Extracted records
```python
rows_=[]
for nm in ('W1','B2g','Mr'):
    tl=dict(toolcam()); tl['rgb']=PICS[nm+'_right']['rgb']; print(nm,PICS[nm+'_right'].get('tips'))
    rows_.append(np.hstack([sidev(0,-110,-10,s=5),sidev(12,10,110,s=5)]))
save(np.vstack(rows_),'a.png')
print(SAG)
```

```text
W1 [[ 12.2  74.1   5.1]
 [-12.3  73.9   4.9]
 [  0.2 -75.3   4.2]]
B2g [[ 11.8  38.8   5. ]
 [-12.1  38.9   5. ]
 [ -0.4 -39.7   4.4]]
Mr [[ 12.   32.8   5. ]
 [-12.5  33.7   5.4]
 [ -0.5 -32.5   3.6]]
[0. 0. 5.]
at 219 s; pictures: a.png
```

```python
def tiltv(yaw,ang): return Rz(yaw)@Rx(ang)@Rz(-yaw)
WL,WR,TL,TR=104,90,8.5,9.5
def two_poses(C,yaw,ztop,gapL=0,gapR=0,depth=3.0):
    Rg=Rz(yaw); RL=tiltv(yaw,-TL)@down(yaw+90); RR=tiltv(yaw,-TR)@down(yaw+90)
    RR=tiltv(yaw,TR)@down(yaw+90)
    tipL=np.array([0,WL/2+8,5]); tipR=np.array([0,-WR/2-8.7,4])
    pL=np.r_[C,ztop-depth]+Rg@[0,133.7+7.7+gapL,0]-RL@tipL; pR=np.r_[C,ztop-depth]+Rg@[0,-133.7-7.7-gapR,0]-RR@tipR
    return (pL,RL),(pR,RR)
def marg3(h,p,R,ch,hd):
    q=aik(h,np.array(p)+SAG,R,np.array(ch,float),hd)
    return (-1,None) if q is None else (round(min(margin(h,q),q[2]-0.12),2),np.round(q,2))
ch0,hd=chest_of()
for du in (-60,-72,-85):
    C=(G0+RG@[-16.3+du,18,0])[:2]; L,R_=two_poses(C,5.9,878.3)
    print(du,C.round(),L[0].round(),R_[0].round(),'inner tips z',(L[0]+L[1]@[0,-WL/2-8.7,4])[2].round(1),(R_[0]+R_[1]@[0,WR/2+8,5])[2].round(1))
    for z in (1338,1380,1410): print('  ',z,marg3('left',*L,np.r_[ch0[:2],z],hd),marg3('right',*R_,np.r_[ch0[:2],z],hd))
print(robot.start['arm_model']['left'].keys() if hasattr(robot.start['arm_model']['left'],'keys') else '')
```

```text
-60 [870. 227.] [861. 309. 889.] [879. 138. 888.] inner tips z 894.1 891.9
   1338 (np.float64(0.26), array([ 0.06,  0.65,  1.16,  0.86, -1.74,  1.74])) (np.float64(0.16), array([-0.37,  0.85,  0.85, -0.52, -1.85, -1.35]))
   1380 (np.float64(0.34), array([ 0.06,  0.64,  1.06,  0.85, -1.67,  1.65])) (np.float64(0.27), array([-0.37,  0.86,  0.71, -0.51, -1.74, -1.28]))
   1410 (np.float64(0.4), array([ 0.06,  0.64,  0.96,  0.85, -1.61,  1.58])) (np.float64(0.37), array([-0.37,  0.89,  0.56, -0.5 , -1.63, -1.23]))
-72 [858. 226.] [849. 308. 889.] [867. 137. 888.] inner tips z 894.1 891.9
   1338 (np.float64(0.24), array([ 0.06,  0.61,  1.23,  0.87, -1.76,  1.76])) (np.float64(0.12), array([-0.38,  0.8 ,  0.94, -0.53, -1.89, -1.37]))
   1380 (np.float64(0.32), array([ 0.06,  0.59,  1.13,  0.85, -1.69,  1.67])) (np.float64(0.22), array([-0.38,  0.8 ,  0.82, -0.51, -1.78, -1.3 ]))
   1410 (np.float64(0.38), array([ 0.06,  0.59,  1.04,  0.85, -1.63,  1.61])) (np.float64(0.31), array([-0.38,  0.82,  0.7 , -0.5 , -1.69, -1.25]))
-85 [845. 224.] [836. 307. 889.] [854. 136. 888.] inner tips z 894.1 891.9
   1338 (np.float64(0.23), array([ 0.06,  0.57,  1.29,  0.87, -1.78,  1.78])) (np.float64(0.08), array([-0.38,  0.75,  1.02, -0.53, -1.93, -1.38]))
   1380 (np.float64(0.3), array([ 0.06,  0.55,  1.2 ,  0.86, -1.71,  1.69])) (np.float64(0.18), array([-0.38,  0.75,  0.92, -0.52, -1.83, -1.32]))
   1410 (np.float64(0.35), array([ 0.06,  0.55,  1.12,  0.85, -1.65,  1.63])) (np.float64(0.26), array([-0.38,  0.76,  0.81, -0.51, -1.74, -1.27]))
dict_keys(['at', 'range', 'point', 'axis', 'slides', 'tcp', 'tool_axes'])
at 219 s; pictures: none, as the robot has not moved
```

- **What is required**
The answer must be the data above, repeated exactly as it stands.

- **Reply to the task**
```python
rows_=[]
for nm in ('W1','B2g','Mr'):
    tl=dict(toolcam()); tl['rgb']=PICS[nm+'_right']['rgb']; print(nm,PICS[nm+'_right'].get('tips'))
    rows_.append(np.hstack([sidev(0,-110,-10,s=5),sidev(12,10,110,s=5)]))
save(np.vstack(rows_),'a.png')
print(SAG)
```

```text
W1 [[ 12.2  74.1   5.1]
 [-12.3  73.9   4.9]
 [  0.2 -75.3   4.2]]
B2g [[ 11.8  38.8   5. ]
 [-12.1  38.9   5. ]
 [ -0.4 -39.7   4.4]]
Mr [[ 12.   32.8   5. ]
 [-12.5  33.7   5.4]
 [ -0.5 -32.5   3.6]]
[0. 0. 5.]
at 219 s; pictures: a.png
```

```python
def tiltv(yaw,ang): return Rz(yaw)@Rx(ang)@Rz(-yaw)
WL,WR,TL,TR=104,90,8.5,9.5
def two_poses(C,yaw,ztop,gapL=0,gapR=0,depth=3.0):
    Rg=Rz(yaw); RL=tiltv(yaw,-TL)@down(yaw+90); RR=tiltv(yaw,-TR)@down(yaw+90)
    RR=tiltv(yaw,TR)@down(yaw+90)
    tipL=np.array([0,WL/2+8,5]); tipR=np.array([0,-WR/2-8.7,4])
    pL=np.r_[C,ztop-depth]+Rg@[0,133.7+7.7+gapL,0]-RL@tipL; pR=np.r_[C,ztop-depth]+Rg@[0,-133.7-7.7-gapR,0]-RR@tipR
    return (pL,RL),(pR,RR)
def marg3(h,p,R,ch,hd):
    q=aik(h,np.array(p)+SAG,R,np.array(ch,float),hd)
    return (-1,None) if q is None else (round(min(margin(h,q),q[2]-0.12),2),np.round(q,2))
ch0,hd=chest_of()
for du in (-60,-72,-85):
    C=(G0+RG@[-16.3+du,18,0])[:2]; L,R_=two_poses(C,5.9,878.3)
    print(du,C.round(),L[0].round(),R_[0].round(),'inner tips z',(L[0]+L[1]@[0,-WL/2-8.7,4])[2].round(1),(R_[0]+R_[1]@[0,WR/2+8,5])[2].round(1))
    for z in (1338,1380,1410): print('  ',z,marg3('left',*L,np.r_[ch0[:2],z],hd),marg3('right',*R_,np.r_[ch0[:2],z],hd))
print(robot.start['arm_model']['left'].keys() if hasattr(robot.start['arm_model']['left'],'keys') else '')
```

```text
-60 [870. 227.] [861. 309. 889.] [879. 138. 888.] inner tips z 894.1 891.9
   1338 (np.float64(0.26), array([ 0.06,  0.65,  1.16,  0.86, -1.74,  1.74])) (np.float64(0.16), array([-0.37,  0.85,  0.85, -0.52, -1.85, -1.35]))
   1380 (np.float64(0.34), array([ 0.06,  0.64,  1.06,  0.85, -1.67,  1.65])) (np.float64(0.27), array([-0.37,  0.86,  0.71, -0.51, -1.74, -1.28]))
   1410 (np.float64(0.4), array([ 0.06,  0.64,  0.96,  0.85, -1.61,  1.58])) (np.float64(0.37), array([-0.37,  0.89,  0.56, -0.5 , -1.63, -1.23]))
-72 [858. 226.] [849. 308. 889.] [867. 137. 888.] inner tips z 894.1 891.9
   1338 (np.float64(0.24), array([ 0.06,  0.61,  1.23,  0.87, -1.76,  1.76])) (np.float64(0.12), array([-0.38,  0.8 ,  0.94, -0.53, -1.89, -1.37]))
   1380 (np.float64(0.32), array([ 0.06,  0.59,  1.13,  0.85, -1.69,  1.67])) (np.float64(0.22), array([-0.38,  0.8 ,  0.82, -0.51, -1.78, -1.3 ]))
   1410 (np.float64(0.38), array([ 0.06,  0.59,  1.04,  0.85, -1.63,  1.61])) (np.float64(0.31), array([-0.38,  0.82,  0.7 , -0.5 , -1.69, -1.25]))
-85 [845. 224.] [836. 307. 889.] [854. 136. 888.] inner tips z 894.1 891.9
   1338 (np.float64(0.23), array([ 0.06,  0.57,  1.29,  0.87, -1.78,  1.78])) (np.float64(0.08), array([-0.38,  0.75,  1.02, -0.53, -1.93, -1.38]))
   1380 (np.float64(0.3), array([ 0.06,  0.55,  1.2 ,  0.86, -1.71,  1.69])) (np.float64(0.18), array([-0.38,  0.75,  0.92, -0.52, -1.83, -1.32]))
   1410 (np.float64(0.35), array([ 0.06,  0.55,  1.12,  0.85, -1.65,  1.63])) (np.float64(0.26), array([-0.38,  0.76,  0.81, -0.51, -1.74, -1.27]))
dict_keys(['at', 'range', 'point', 'axis', 'slides', 'tcp', 'tool_axes'])
at 219 s; pictures: none, as the robot has not moved
```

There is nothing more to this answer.